In 2005, she testified before the Canadian House of Commons about the abuse children suffered in residential schools:

“Sexual and physical abuse was not the only abuse that the survivors experienced in these institutions…Abuses included such things as being incarcerated through no fault of their own; the introduction of child labour; the withholding of proper food, clothing, and proper education; the loss of language and culture; and no proper medical attention.”

On December 27, 2007, Bernard was found dead in her home in Truro, Nova Scotia; although she was originally thought to have died of natural causes, on December 31, police arrested her grandson James Douglas Gloade and charged him with her murder. She had been stabbed to death. On January 23, 2009, Gloade was convicted of manslaughter and sentenced to 15 years in prison.


Elijah Harper was born on the Red Sucker Lake reserve, an Oji-Cree community about 700 kilometres north of Winnipeg. Like many Aboriginal children of his generation, he was forcibly removed from his family at a young age and sent to residential schools. Harper attended the University of Manitoba in the early 1970s, where he became friends with Ovide Mercredi and Phil Fontaine, both of whom would later become National Chiefs of the Assembly of First Nations. Harper left the university and became a community development worker and researcher for the Manitoba Indian Brotherhood. Harper later served as a program analyst for the Department of Northern Affairs until his election as chief of the Red Sucker Lake Indian Band (now Red Sucker Lake First Nation) in 1978.

Harper entered provincial politics in 1981 when he ran for election as MLA for the New Democratic Party (NDP) in the riding of Rupertsland. When he won, he became the first Aboriginal person to take a seat in the Manitoba legislature. Harper joined the Cabinet in 1986 as minister without portfolio responsible for Native Affairs. A few months later he was reappointed to the cabinet, becoming minister of Northern Affairs for Manitoba.
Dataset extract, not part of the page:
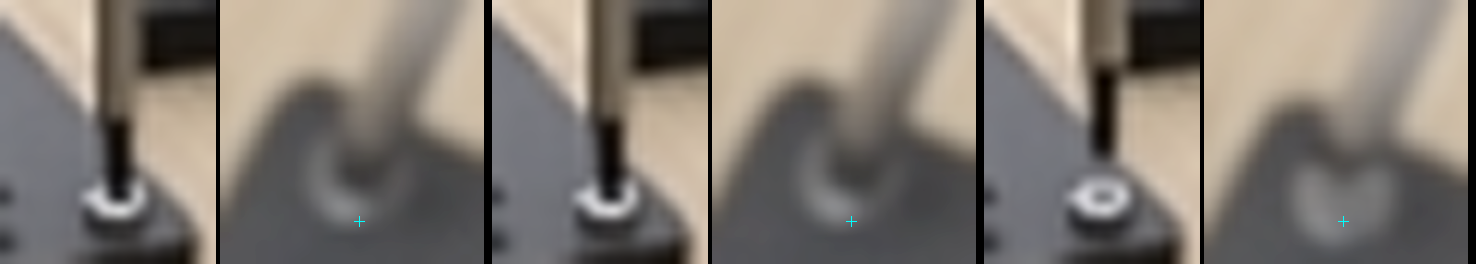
In 1990 Harper rose to national prominence for his opposition to the Meech Lake Accord. Harper initiated procedural delays in the Manitoba legislature that threatened to extend the vote beyond June 23, 1990, the deadline established for the accord. The Manitoba premier, Gary Filmon, needed all MLAs to approve the procedure for ratifying the accord. Eight separate times Harper refused to give his consent, on the grounds that First Nations had not been consulted or recognized in the constitutional discussions around the Meech Lake Accord. When the Legislative Assembly of Manitoba adjourned on June 22, it had not voted on the accord. Clyde Wells, in response to Harper’s initiative, refused to take a vote in Newfoundland, arguing that the situation in Manitoba made it irrelevant. As a result, the deadline passed and the accord collapsed. Harper made news stories across the country, and the Canadian Press voted him Newsmaker of the Year for 1990.

Harper entered federal politics in 1993 when he was elected as the Liberal candidate for the riding of Churchill; he served as MP for that riding until 1997. In 1999 he was appointed a commissioner of the Indian Claims Commission. He continued to support initiatives to improve the lives of First Nations peoples and was involved in humanitarian and charitable causes abroad.

Harper died in Ottawa on May 17, 2013 from cardiac failure caused by complications from diabetes. His body lay in state at the Manitoba legislature, and hundreds lined up to pay their respects to the man who said, “No.”